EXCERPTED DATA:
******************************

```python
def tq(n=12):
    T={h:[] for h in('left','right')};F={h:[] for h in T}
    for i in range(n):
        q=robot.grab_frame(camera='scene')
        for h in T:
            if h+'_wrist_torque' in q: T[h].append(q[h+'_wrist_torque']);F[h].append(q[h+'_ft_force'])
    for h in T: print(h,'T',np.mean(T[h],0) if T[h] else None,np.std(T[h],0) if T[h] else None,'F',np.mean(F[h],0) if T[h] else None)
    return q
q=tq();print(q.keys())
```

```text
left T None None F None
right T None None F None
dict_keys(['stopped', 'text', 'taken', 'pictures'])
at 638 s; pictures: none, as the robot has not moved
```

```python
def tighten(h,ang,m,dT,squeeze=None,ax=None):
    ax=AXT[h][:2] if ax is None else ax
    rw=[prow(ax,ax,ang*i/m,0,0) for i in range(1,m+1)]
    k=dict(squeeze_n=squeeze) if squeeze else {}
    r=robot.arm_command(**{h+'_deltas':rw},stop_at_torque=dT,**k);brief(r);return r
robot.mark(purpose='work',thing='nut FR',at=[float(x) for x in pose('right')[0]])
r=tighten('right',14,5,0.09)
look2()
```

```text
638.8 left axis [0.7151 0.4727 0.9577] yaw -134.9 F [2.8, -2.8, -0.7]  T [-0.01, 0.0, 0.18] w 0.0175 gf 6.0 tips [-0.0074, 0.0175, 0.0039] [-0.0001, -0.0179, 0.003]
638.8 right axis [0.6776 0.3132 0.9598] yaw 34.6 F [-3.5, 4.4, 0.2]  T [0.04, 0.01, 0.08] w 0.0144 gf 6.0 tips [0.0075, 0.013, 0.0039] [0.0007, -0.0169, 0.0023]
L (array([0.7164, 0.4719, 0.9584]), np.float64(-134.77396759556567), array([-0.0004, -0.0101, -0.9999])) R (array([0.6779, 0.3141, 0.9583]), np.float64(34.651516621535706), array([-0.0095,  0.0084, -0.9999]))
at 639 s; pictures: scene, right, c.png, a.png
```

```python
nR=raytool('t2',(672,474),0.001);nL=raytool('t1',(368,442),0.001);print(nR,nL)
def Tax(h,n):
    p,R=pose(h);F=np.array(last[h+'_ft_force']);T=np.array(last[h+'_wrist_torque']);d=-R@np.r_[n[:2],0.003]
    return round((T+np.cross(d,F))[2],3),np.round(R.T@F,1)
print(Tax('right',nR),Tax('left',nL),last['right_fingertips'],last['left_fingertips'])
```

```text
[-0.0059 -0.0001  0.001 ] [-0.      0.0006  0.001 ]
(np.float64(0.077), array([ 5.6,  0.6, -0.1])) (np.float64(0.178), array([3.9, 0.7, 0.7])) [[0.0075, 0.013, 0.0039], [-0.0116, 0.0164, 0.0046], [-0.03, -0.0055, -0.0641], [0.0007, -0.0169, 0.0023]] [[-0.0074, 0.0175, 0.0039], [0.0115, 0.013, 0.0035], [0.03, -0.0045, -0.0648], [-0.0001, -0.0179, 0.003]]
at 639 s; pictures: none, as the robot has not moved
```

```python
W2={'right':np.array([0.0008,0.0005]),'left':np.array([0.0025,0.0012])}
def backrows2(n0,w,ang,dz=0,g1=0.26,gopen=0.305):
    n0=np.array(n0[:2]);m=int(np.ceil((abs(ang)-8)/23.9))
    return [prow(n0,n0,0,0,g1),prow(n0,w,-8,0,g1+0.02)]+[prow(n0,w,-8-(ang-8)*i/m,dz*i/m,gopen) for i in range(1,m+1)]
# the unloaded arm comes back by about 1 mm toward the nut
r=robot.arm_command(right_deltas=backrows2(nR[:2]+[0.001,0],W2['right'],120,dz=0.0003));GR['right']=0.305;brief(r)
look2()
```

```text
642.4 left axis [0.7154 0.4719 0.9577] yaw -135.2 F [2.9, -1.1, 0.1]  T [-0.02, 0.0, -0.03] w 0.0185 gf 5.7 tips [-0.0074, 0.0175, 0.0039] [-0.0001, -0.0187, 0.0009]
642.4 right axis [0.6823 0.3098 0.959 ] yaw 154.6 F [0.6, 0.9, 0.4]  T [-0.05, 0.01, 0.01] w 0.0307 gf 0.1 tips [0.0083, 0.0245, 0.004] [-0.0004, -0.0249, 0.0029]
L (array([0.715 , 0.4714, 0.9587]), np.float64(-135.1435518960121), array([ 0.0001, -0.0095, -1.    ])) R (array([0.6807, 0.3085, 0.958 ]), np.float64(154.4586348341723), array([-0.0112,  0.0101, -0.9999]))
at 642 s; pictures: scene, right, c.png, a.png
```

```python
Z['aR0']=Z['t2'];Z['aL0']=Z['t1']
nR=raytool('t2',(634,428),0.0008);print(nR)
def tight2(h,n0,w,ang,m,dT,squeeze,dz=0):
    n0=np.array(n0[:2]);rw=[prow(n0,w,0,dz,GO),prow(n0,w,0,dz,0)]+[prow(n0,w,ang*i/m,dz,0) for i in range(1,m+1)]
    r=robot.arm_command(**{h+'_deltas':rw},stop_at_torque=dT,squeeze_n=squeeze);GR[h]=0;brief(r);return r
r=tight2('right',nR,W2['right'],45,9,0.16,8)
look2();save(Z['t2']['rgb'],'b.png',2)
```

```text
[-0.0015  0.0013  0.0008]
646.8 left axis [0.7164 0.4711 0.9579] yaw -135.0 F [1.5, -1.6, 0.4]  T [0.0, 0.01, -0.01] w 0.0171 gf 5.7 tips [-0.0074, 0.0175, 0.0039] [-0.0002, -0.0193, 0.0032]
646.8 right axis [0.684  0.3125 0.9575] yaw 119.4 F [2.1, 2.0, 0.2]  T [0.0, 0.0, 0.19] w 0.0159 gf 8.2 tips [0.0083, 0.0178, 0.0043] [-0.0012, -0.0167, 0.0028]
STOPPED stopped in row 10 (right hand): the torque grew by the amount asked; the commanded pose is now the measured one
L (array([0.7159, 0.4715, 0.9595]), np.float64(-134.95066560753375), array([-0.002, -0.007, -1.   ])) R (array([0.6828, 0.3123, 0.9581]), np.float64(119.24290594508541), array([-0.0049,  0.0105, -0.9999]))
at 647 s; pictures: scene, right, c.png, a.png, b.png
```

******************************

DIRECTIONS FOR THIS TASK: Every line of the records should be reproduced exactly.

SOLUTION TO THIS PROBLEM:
```python
def tq(n=12):
    T={h:[] for h in('left','right')};F={h:[] for h in T}
    for i in range(n):
        q=robot.grab_frame(camera='scene')
        for h in T:
            if h+'_wrist_torque' in q: T[h].append(q[h+'_wrist_torque']);F[h].append(q[h+'_ft_force'])
    for h in T: print(h,'T',np.mean(T[h],0) if T[h] else None,np.std(T[h],0) if T[h] else None,'F',np.mean(F[h],0) if T[h] else None)
    return q
q=tq();print(q.keys())
```

```text
left T None None F None
right T None None F None
dict_keys(['stopped', 'text', 'taken', 'pictures'])
at 638 s; pictures: none, as the robot has not moved
```

```python
def tighten(h,ang,m,dT,squeeze=None,ax=None):
    ax=AXT[h][:2] if ax is None else ax
    rw=[prow(ax,ax,ang*i/m,0,0) for i in range(1,m+1)]
    k=dict(squeeze_n=squeeze) if squeeze else {}
    r=robot.arm_command(**{h+'_deltas':rw},stop_at_torque=dT,**k);brief(r);return r
robot.mark(purpose='work',thing='nut FR',at=[float(x) for x in pose('right')[0]])
r=tighten('right',14,5,0.09)
look2()
```

```text
638.8 left axis [0.7151 0.4727 0.9577] yaw -134.9 F [2.8, -2.8, -0.7]  T [-0.01, 0.0, 0.18] w 0.0175 gf 6.0 tips [-0.0074, 0.0175, 0.0039] [-0.0001, -0.0179, 0.003]
638.8 right axis [0.6776 0.3132 0.9598] yaw 34.6 F [-3.5, 4.4, 0.2]  T [0.04, 0.01, 0.08] w 0.0144 gf 6.0 tips [0.0075, 0.013, 0.0039] [0.0007, -0.0169, 0.0023]
L (array([0.7164, 0.4719, 0.9584]), np.float64(-134.77396759556567), array([-0.0004, -0.0101, -0.9999])) R (array([0.6779, 0.3141, 0.9583]), np.float64(34.651516621535706), array([-0.0095,  0.0084, -0.9999]))
at 639 s; pictures: scene, right, c.png, a.png
```

```python
nR=raytool('t2',(672,474),0.001);nL=raytool('t1',(368,442),0.001);print(nR,nL)
def Tax(h,n):
    p,R=pose(h);F=np.array(last[h+'_ft_force']);T=np.array(last[h+'_wrist_torque']);d=-R@np.r_[n[:2],0.003]
    return round((T+np.cross(d,F))[2],3),np.round(R.T@F,1)
print(Tax('right',nR),Tax('left',nL),last['right_fingertips'],last['left_fingertips'])
```

```text
[-0.0059 -0.0001  0.001 ] [-0.      0.0006  0.001 ]
(np.float64(0.077), array([ 5.6,  0.6, -0.1])) (np.float64(0.178), array([3.9, 0.7, 0.7])) [[0.0075, 0.013, 0.0039], [-0.0116, 0.0164, 0.0046], [-0.03, -0.0055, -0.0641], [0.0007, -0.0169, 0.0023]] [[-0.0074, 0.0175, 0.0039], [0.0115, 0.013, 0.0035], [0.03, -0.0045, -0.0648], [-0.0001, -0.0179, 0.003]]
at 639 s; pictures: none, as the robot has not moved
```

```python
W2={'right':np.array([0.0008,0.0005]),'left':np.array([0.0025,0.0012])}
def backrows2(n0,w,ang,dz=0,g1=0.26,gopen=0.305):
    n0=np.array(n0[:2]);m=int(np.ceil((abs(ang)-8)/23.9))
    return [prow(n0,n0,0,0,g1),prow(n0,w,-8,0,g1+0.02)]+[prow(n0,w,-8-(ang-8)*i/m,dz*i/m,gopen) for i in range(1,m+1)]
# the unloaded arm comes back by about 1 mm toward the nut
r=robot.arm_command(right_deltas=backrows2(nR[:2]+[0.001,0],W2['right'],120,dz=0.0003));GR['right']=0.305;brief(r)
look2()
```

```text
642.4 left axis [0.7154 0.4719 0.9577] yaw -135.2 F [2.9, -1.1, 0.1]  T [-0.02, 0.0, -0.03] w 0.0185 gf 5.7 tips [-0.0074, 0.0175, 0.0039] [-0.0001, -0.0187, 0.0009]
642.4 right axis [0.6823 0.3098 0.959 ] yaw 154.6 F [0.6, 0.9, 0.4]  T [-0.05, 0.01, 0.01] w 0.0307 gf 0.1 tips [0.0083, 0.0245, 0.004] [-0.0004, -0.0249, 0.0029]
L (array([0.715 , 0.4714, 0.9587]), np.float64(-135.1435518960121), array([ 0.0001, -0.0095, -1.    ])) R (array([0.6807, 0.3085, 0.958 ]), np.float64(154.4586348341723), array([-0.0112,  0.0101, -0.9999]))
at 642 s; pictures: scene, right, c.png, a.png
```

```python
Z['aR0']=Z['t2'];Z['aL0']=Z['t1']
nR=raytool('t2',(634,428),0.0008);print(nR)
def tight2(h,n0,w,ang,m,dT,squeeze,dz=0):
    n0=np.array(n0[:2]);rw=[prow(n0,w,0,dz,GO),prow(n0,w,0,dz,0)]+[prow(n0,w,ang*i/m,dz,0) for i in range(1,m+1)]
    r=robot.arm_command(**{h+'_deltas':rw},stop_at_torque=dT,squeeze_n=squeeze);GR[h]=0;brief(r);return r
r=tight2('right',nR,W2['right'],45,9,0.16,8)
look2();save(Z['t2']['rgb'],'b.png',2)
```

```text
[-0.0015  0.0013  0.0008]
646.8 left axis [0.7164 0.4711 0.9579] yaw -135.0 F [1.5, -1.6, 0.4]  T [0.0, 0.01, -0.01] w 0.0171 gf 5.7 tips [-0.0074, 0.0175, 0.0039] [-0.0002, -0.0193, 0.0032]
646.8 right axis [0.684  0.3125 0.9575] yaw 119.4 F [2.1, 2.0, 0.2]  T [0.0, 0.0, 0.19] w 0.0159 gf 8.2 tips [0.0083, 0.0178, 0.0043] [-0.0012, -0.0167, 0.0028]
STOPPED stopped in row 10 (right hand): the torque grew by the amount asked; the commanded pose is now the measured one
L (array([0.7159, 0.4715, 0.9595]), np.float64(-134.95066560753375), array([-0.002, -0.007, -1.   ])) R (array([0.6828, 0.3123, 0.9581]), np.float64(119.24290594508541), array([-0.0049,  0.0105, -0.9999]))
at 647 s; pictures: scene, right, c.png, a.png, b.png
```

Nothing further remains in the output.